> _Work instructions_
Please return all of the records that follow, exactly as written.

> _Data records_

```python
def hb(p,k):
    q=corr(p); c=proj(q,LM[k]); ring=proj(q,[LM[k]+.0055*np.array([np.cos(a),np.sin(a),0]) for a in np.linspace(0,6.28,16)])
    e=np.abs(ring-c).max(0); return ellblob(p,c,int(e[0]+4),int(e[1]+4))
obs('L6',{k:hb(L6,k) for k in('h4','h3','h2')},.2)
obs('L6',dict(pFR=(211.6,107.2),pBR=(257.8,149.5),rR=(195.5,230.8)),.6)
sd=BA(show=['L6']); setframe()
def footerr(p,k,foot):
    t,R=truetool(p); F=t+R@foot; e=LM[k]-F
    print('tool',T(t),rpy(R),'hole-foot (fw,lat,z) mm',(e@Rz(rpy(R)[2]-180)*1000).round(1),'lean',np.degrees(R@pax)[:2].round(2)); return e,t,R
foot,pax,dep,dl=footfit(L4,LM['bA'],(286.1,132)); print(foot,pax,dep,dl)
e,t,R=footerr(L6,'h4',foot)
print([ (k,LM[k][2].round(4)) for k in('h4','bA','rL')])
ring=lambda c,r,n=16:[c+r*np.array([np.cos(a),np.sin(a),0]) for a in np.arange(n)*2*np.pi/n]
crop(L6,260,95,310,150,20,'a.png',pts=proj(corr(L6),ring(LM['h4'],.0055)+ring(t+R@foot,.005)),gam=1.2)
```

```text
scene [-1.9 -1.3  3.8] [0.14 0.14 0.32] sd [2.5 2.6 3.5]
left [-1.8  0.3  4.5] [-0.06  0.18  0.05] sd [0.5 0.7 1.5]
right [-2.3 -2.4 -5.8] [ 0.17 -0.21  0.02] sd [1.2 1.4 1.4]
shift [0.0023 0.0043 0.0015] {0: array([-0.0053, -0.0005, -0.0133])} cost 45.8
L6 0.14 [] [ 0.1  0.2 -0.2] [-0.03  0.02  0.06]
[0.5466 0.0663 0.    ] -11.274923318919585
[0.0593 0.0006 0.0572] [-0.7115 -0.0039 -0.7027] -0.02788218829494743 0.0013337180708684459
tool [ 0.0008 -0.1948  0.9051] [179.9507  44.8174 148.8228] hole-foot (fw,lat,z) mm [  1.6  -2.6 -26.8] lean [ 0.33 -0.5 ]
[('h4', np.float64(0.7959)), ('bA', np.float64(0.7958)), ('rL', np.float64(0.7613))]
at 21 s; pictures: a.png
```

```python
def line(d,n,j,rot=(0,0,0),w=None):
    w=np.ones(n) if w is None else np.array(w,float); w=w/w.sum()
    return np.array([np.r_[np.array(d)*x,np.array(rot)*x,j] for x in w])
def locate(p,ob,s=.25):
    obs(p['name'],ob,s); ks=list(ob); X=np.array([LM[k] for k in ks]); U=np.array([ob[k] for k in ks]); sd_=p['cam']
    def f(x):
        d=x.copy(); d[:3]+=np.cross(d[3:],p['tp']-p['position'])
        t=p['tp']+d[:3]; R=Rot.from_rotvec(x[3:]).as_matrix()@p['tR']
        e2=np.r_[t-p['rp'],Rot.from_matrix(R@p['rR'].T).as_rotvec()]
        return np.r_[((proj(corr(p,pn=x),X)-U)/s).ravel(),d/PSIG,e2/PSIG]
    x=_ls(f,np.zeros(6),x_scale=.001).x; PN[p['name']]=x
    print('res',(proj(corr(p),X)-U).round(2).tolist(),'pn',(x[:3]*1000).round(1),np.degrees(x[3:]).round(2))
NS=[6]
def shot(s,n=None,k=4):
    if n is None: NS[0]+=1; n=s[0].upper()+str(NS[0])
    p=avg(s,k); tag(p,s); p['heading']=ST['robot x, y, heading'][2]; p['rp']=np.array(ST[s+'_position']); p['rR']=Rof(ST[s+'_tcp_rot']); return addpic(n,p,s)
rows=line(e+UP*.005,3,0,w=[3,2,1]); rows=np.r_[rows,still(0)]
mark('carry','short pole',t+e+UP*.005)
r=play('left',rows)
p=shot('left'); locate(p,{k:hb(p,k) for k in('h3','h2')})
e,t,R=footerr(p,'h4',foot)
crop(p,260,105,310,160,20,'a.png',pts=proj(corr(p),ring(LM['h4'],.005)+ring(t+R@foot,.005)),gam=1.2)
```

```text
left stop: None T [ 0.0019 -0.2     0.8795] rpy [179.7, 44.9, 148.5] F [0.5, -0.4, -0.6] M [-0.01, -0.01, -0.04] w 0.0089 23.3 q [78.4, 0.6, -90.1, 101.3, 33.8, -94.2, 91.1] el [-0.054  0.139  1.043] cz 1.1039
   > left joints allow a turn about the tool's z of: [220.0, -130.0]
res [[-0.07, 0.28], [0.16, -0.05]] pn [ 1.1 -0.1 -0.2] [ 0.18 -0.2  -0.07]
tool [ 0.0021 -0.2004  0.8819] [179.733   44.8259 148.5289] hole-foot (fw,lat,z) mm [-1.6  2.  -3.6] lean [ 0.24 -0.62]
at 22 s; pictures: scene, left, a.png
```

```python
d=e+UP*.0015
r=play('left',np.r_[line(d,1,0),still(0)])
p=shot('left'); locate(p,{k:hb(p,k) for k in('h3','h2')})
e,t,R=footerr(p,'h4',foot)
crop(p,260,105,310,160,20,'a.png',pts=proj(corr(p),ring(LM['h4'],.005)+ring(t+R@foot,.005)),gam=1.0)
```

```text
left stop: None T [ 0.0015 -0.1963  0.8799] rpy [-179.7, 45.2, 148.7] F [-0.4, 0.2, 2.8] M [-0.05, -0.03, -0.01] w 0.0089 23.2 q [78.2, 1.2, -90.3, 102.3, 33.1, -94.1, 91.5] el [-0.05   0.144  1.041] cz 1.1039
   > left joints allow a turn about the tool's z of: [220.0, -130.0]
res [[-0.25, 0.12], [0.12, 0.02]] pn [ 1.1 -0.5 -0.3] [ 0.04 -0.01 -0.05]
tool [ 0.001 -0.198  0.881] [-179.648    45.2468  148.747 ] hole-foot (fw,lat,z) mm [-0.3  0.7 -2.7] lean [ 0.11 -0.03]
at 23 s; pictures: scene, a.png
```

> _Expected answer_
```python
def hb(p,k):
    q=corr(p); c=proj(q,LM[k]); ring=proj(q,[LM[k]+.0055*np.array([np.cos(a),np.sin(a),0]) for a in np.linspace(0,6.28,16)])
    e=np.abs(ring-c).max(0); return ellblob(p,c,int(e[0]+4),int(e[1]+4))
obs('L6',{k:hb(L6,k) for k in('h4','h3','h2')},.2)
obs('L6',dict(pFR=(211.6,107.2),pBR=(257.8,149.5),rR=(195.5,230.8)),.6)
sd=BA(show=['L6']); setframe()
def footerr(p,k,foot):
    t,R=truetool(p); F=t+R@foot; e=LM[k]-F
    print('tool',T(t),rpy(R),'hole-foot (fw,lat,z) mm',(e@Rz(rpy(R)[2]-180)*1000).round(1),'lean',np.degrees(R@pax)[:2].round(2)); return e,t,R
foot,pax,dep,dl=footfit(L4,LM['bA'],(286.1,132)); print(foot,pax,dep,dl)
e,t,R=footerr(L6,'h4',foot)
print([ (k,LM[k][2].round(4)) for k in('h4','bA','rL')])
ring=lambda c,r,n=16:[c+r*np.array([np.cos(a),np.sin(a),0]) for a in np.arange(n)*2*np.pi/n]
crop(L6,260,95,310,150,20,'a.png',pts=proj(corr(L6),ring(LM['h4'],.0055)+ring(t+R@foot,.005)),gam=1.2)
```

```text
scene [-1.9 -1.3  3.8] [0.14 0.14 0.32] sd [2.5 2.6 3.5]
left [-1.8  0.3  4.5] [-0.06  0.18  0.05] sd [0.5 0.7 1.5]
right [-2.3 -2.4 -5.8] [ 0.17 -0.21  0.02] sd [1.2 1.4 1.4]
shift [0.0023 0.0043 0.0015] {0: array([-0.0053, -0.0005, -0.0133])} cost 45.8
L6 0.14 [] [ 0.1  0.2 -0.2] [-0.03  0.02  0.06]
[0.5466 0.0663 0.    ] -11.274923318919585
[0.0593 0.0006 0.0572] [-0.7115 -0.0039 -0.7027] -0.02788218829494743 0.0013337180708684459
tool [ 0.0008 -0.1948  0.9051] [179.9507  44.8174 148.8228] hole-foot (fw,lat,z) mm [  1.6  -2.6 -26.8] lean [ 0.33 -0.5 ]
[('h4', np.float64(0.7959)), ('bA', np.float64(0.7958)), ('rL', np.float64(0.7613))]
at 21 s; pictures: a.png
```

```python
def line(d,n,j,rot=(0,0,0),w=None):
    w=np.ones(n) if w is None else np.array(w,float); w=w/w.sum()
    return np.array([np.r_[np.array(d)*x,np.array(rot)*x,j] for x in w])
def locate(p,ob,s=.25):
    obs(p['name'],ob,s); ks=list(ob); X=np.array([LM[k] for k in ks]); U=np.array([ob[k] for k in ks]); sd_=p['cam']
    def f(x):
        d=x.copy(); d[:3]+=np.cross(d[3:],p['tp']-p['position'])
        t=p['tp']+d[:3]; R=Rot.from_rotvec(x[3:]).as_matrix()@p['tR']
        e2=np.r_[t-p['rp'],Rot.from_matrix(R@p['rR'].T).as_rotvec()]
        return np.r_[((proj(corr(p,pn=x),X)-U)/s).ravel(),d/PSIG,e2/PSIG]
    x=_ls(f,np.zeros(6),x_scale=.001).x; PN[p['name']]=x
    print('res',(proj(corr(p),X)-U).round(2).tolist(),'pn',(x[:3]*1000).round(1),np.degrees(x[3:]).round(2))
NS=[6]
def shot(s,n=None,k=4):
    if n is None: NS[0]+=1; n=s[0].upper()+str(NS[0])
    p=avg(s,k); tag(p,s); p['heading']=ST['robot x, y, heading'][2]; p['rp']=np.array(ST[s+'_position']); p['rR']=Rof(ST[s+'_tcp_rot']); return addpic(n,p,s)
rows=line(e+UP*.005,3,0,w=[3,2,1]); rows=np.r_[rows,still(0)]
mark('carry','short pole',t+e+UP*.005)
r=play('left',rows)
p=shot('left'); locate(p,{k:hb(p,k) for k in('h3','h2')})
e,t,R=footerr(p,'h4',foot)
crop(p,260,105,310,160,20,'a.png',pts=proj(corr(p),ring(LM['h4'],.005)+ring(t+R@foot,.005)),gam=1.2)
```

```text
left stop: None T [ 0.0019 -0.2     0.8795] rpy [179.7, 44.9, 148.5] F [0.5, -0.4, -0.6] M [-0.01, -0.01, -0.04] w 0.0089 23.3 q [78.4, 0.6, -90.1, 101.3, 33.8, -94.2, 91.1] el [-0.054  0.139  1.043] cz 1.1039
   > left joints allow a turn about the tool's z of: [220.0, -130.0]
res [[-0.07, 0.28], [0.16, -0.05]] pn [ 1.1 -0.1 -0.2] [ 0.18 -0.2  -0.07]
tool [ 0.0021 -0.2004  0.8819] [179.733   44.8259 148.5289] hole-foot (fw,lat,z) mm [-1.6  2.  -3.6] lean [ 0.24 -0.62]
at 22 s; pictures: scene, left, a.png
```

```python
d=e+UP*.0015
r=play('left',np.r_[line(d,1,0),still(0)])
p=shot('left'); locate(p,{k:hb(p,k) for k in('h3','h2')})
e,t,R=footerr(p,'h4',foot)
crop(p,260,105,310,160,20,'a.png',pts=proj(corr(p),ring(LM['h4'],.005)+ring(t+R@foot,.005)),gam=1.0)
```

```text
left stop: None T [ 0.0015 -0.1963  0.8799] rpy [-179.7, 45.2, 148.7] F [-0.4, 0.2, 2.8] M [-0.05, -0.03, -0.01] w 0.0089 23.2 q [78.2, 1.2, -90.3, 102.3, 33.1, -94.1, 91.5] el [-0.05   0.144  1.041] cz 1.1039
   > left joints allow a turn about the tool's z of: [220.0, -130.0]
res [[-0.25, 0.12], [0.12, 0.02]] pn [ 1.1 -0.5 -0.3] [ 0.04 -0.01 -0.05]
tool [ 0.001 -0.198  0.881] [-179.648    45.2468  148.747 ] hole-foot (fw,lat,z) mm [-0.3  0.7 -2.7] lean [ 0.11 -0.03]
at 23 s; pictures: scene, a.png
```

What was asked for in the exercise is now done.